Reading Online Novel

Beautiful Bounty(11)



The massive door opened into a large open space with plenty of activity. Many officers were walking around, detectives too, and she saw the room to the right where she was booked, fingerprinted, and photographed. She shook off that horrible memory and began to look around, wondering what to do next. The guard who escorted her here had vanished.

Then, she saw him. Nikko. He noticed her right away, but was playing it cool. He stood next to a police officer, nodded in her direction, but made no move towards her. Apparently, he expected her to come to him. At first she was disoriented for a moment, and made no move towards Nikko. He was apparently her ride home. Her gaze swept the room, but she remained where she was, rooted to the spot. She heard the front doors open, saw a glimpse of the outside, and the Florida heat entered with the sunshine as a cop came in escorting a man in handcuffs. He appeared to be a vagrant, perhaps one of the city’s many homeless. Nikko’s attention was focused on his companion, still apparently engrossed in his conversation with the officer.
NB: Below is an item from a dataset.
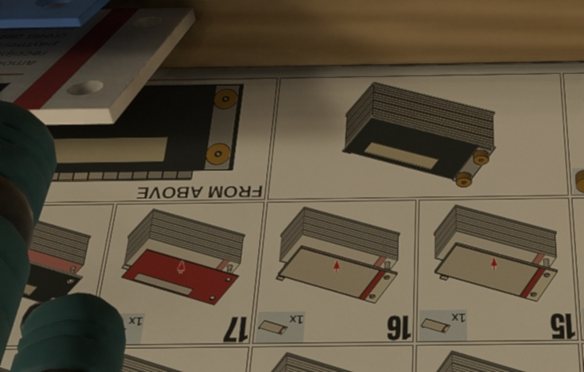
She began to fume. He was her ride home, wasn’t he? He gave her another one of his smirks, and she smirked back. The ass, she thought. As soon as his eyes left hers, she made for the door. She wasn’t going to wait around for him to shoot the breeze all day. He had taken his sweet time in getting her out on bail, and now he still kept her waiting. Waiting was not something she was good at, and she definitely wouldn’t be waiting around for him. He had to know how anxious she was to get home, and yet he continued his conversation with the young officer. They were both laughing quite raucously and both glanced her way. The police officer gazed appreciatively at her, and Nikko laughed again. Her eyes narrowed. Nikko clasped the man on the shoulder and gave it one of those caveman type gestures. She’d had enough. He wasn’t even looking at her now, and in disgust she marched towards the exit.
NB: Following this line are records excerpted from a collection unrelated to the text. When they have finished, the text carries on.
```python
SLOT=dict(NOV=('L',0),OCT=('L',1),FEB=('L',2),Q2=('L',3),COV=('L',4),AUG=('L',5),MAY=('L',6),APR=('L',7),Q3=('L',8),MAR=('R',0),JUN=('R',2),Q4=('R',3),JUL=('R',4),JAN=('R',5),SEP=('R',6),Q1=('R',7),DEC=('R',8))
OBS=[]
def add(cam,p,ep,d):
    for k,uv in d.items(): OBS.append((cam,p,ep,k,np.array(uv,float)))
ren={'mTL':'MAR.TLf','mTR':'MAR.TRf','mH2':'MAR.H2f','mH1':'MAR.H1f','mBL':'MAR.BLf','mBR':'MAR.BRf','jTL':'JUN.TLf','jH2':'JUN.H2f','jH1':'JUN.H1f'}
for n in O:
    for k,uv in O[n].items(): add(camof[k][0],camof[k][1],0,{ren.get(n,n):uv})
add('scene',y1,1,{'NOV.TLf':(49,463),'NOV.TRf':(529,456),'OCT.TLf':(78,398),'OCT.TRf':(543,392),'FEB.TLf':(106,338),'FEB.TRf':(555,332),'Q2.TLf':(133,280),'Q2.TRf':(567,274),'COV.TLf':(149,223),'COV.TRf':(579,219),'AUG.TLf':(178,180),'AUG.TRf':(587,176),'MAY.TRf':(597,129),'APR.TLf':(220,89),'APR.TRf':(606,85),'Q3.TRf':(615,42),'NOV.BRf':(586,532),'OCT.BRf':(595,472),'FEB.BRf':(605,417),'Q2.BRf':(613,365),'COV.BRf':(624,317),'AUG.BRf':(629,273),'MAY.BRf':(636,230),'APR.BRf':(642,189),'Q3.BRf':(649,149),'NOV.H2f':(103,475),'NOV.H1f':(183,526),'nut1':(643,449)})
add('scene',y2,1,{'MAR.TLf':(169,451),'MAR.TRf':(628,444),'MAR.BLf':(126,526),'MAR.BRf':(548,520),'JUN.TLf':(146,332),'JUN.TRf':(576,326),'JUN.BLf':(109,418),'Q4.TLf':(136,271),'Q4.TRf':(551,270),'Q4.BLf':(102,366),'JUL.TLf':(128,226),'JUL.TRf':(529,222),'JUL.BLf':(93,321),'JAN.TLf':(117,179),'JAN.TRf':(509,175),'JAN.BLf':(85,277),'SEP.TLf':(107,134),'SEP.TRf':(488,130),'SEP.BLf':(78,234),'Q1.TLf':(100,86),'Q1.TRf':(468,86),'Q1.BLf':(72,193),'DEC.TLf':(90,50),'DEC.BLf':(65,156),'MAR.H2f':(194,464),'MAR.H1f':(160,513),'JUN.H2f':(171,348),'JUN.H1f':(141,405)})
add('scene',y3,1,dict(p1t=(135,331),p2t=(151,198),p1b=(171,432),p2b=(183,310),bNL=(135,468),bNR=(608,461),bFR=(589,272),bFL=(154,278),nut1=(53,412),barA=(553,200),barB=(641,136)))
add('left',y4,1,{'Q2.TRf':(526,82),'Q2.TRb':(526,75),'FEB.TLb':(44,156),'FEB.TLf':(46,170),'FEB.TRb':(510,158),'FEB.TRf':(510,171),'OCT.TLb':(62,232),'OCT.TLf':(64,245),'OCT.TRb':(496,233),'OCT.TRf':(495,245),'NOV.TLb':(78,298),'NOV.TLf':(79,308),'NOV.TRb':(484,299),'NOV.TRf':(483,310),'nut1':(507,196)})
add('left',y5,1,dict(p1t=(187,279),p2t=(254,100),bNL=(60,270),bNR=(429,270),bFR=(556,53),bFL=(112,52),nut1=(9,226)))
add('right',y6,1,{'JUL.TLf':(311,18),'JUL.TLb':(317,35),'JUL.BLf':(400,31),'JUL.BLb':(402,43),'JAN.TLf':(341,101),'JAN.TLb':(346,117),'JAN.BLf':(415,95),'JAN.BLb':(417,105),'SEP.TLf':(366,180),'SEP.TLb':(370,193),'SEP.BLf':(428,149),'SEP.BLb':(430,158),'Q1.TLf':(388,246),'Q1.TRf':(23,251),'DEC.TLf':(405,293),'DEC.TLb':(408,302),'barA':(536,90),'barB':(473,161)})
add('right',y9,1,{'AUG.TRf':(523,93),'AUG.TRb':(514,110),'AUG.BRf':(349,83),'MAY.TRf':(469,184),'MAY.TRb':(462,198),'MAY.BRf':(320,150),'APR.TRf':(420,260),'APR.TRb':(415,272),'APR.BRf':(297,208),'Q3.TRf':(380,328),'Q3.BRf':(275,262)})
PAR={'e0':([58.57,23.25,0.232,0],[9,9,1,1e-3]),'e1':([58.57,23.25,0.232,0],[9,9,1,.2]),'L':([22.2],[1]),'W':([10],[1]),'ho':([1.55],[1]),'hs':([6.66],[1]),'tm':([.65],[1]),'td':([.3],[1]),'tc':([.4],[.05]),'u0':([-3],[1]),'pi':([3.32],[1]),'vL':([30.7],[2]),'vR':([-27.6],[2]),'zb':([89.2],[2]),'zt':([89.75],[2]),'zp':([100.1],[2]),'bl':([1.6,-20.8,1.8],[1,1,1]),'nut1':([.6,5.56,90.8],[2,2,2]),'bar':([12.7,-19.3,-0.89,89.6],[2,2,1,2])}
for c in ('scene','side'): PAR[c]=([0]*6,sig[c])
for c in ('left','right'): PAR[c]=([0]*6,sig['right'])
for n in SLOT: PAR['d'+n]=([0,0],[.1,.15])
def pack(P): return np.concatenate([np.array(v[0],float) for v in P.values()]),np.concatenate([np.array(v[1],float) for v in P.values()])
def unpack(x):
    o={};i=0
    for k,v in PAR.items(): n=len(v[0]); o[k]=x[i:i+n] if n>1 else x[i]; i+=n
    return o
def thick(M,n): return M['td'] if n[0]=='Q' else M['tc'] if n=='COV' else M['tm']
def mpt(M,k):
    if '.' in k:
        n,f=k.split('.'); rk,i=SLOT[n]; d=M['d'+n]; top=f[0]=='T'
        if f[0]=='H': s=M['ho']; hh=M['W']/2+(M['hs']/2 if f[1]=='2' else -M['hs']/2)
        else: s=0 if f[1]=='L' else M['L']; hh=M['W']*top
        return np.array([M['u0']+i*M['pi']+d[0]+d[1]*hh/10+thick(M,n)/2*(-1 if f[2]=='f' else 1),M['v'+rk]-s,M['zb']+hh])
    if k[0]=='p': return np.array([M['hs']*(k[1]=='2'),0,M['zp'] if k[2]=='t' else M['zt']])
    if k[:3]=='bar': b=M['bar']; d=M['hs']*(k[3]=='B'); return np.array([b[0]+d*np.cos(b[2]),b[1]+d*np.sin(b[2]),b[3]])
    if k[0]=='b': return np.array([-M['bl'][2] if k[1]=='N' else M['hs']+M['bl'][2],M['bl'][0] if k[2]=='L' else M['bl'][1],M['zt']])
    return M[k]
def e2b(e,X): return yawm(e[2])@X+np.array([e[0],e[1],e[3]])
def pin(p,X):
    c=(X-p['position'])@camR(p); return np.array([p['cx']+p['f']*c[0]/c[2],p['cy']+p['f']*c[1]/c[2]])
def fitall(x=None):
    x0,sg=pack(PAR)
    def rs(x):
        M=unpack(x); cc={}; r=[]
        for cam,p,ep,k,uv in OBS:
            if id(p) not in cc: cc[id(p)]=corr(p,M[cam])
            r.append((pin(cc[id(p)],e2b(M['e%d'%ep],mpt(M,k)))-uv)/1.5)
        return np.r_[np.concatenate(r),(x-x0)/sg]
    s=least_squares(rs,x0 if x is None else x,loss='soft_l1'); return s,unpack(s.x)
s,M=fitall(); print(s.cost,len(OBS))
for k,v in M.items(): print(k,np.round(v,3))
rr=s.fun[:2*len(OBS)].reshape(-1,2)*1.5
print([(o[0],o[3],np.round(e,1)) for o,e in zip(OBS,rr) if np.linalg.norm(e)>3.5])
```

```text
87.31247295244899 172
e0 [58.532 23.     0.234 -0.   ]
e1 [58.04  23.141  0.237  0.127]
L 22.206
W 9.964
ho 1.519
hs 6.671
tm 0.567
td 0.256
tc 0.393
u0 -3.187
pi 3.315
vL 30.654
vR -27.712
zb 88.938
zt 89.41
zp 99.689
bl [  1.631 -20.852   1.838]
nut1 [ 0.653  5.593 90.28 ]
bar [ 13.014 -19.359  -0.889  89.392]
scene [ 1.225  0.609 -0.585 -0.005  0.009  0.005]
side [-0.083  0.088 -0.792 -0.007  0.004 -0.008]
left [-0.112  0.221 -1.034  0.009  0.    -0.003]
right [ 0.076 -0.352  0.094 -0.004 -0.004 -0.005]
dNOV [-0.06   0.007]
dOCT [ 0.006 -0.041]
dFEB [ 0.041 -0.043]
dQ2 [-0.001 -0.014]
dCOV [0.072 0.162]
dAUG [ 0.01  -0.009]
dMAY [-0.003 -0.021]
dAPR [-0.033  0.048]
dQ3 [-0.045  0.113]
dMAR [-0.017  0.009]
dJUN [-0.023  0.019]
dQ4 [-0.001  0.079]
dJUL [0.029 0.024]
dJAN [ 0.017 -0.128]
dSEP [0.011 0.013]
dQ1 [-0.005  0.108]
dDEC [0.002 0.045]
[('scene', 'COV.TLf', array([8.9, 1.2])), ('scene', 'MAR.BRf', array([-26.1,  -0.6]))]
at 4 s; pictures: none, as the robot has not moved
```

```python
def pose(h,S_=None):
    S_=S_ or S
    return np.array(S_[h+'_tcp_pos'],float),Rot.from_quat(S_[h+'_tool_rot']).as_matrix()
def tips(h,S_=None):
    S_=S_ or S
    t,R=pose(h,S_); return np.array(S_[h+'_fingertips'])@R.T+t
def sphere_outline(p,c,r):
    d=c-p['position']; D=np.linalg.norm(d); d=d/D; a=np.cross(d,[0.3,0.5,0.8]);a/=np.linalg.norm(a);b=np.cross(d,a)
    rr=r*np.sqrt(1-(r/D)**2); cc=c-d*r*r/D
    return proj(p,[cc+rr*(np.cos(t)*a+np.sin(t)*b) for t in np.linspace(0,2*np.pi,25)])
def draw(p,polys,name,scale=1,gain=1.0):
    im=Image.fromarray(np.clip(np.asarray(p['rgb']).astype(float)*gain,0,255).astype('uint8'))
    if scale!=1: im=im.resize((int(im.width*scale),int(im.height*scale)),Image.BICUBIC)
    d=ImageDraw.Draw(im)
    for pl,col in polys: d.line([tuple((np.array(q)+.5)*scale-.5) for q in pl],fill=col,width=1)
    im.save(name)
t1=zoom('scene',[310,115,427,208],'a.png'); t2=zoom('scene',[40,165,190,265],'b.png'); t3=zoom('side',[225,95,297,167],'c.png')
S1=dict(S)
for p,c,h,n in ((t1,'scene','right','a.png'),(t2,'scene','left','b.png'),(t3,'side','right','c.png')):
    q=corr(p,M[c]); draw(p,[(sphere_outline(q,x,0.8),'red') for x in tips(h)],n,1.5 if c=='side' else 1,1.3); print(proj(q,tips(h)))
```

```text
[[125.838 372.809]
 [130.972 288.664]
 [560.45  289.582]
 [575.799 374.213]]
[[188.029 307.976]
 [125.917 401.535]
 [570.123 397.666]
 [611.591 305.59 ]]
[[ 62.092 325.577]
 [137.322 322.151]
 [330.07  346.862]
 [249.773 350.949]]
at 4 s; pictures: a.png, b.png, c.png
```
Just as she reached the double doors, she heard him. “Whoa, Ronnie! Trying to escape already, are you?” His husky tone was right behind her, in her ear as she pulled on the heavy doors. His voice dropped to a whisper. “You are awfully good at running away.” She wasn’t a fool, and caught the double entendre. Referring to their last encounter, their almost night together, when she fled from him in the parking lot at Pier Sixty on Clearwater Beach just made her anger more intense.
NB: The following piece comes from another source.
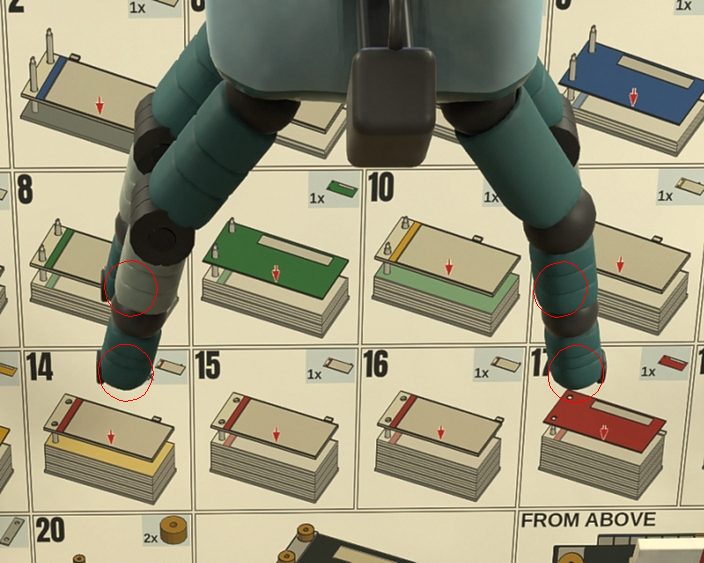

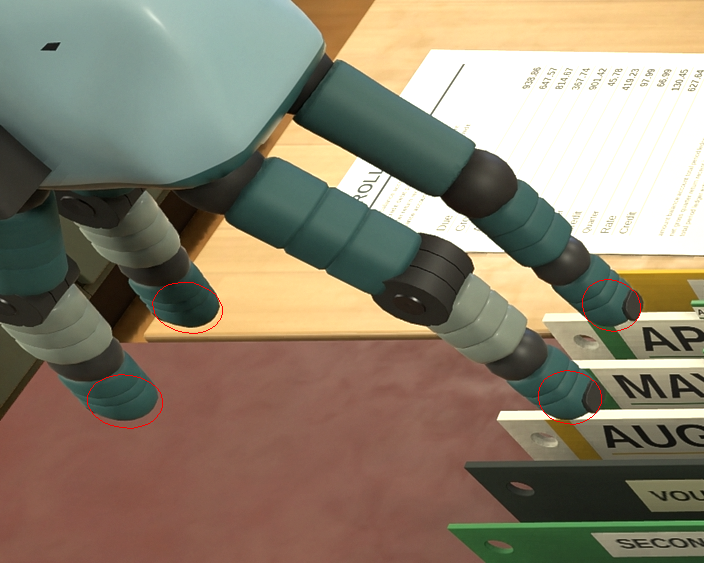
“Running!” she whipped out, turning on her heel. “I want out of here now, and my idea of now is not having to wait around for you and your buddy to finish swapping stories about your latest conquests.” Two could play his game. Just because his brothers were now related to Monica, and they ran the bail bondsmen company that helped to arrange her release, didn’t mean she was indebted to him, and had to wait around for him. They had a past, and that past couldn’t be swept under the carpet because he had come to bail her out. He’d probably done it on purpose, offered to come, just to rub her nose in it.

His smirk softened. She thought she saw a glimpse of regret, maybe sympathy, in his narrowed blue eyes, before the disarming smile that was all charm was back in place. “Oh, Ronnie,” he shook his head. “You haven’t changed at all, still an ice princess one minute, then a scorching flame with a smart kissable mouth the next.” A smart mouth he remembered well. One that tempted him with full pink lips. He couldn’t resist putting her back in her place when she bit her bottom lip causing something inside of him to stir. “Well, except for the fact that you’re a hardened criminal.” He saw her nostrils flare, and her brown eyes flashed fire. But he couldn’t help it. It was who he was. He liked to tease, especially ice princesses like her.

“I’m innocent!” She hissed back at him, her foot stomping the cement of the threshold to the police station. His blue eyes sparkled, and she gave him her fiercest glare, shook her head, and began her grand exit out the doors, but before she could take even one step, his hand was on her elbow, and the explosion the contact created almost had her stumbling down the steps of the police station right onto Eighth Ave.

“Not so fast, Ronnie! My little runner.” He saw her expression and her fingers curling into a fist. He shook his head. “Come,” he indicated with his chin over his shoulder, “You little minx, my car is in back anyway,” he added when her gaze returned to him.

She turned on her heel, yanking her elbow out of his grasp, stormed around him, and made her way to the rear of the police station. She heard his laugh behind her, and inside she was fuming at the sheer frustration of the situation he seemed to find so humorous.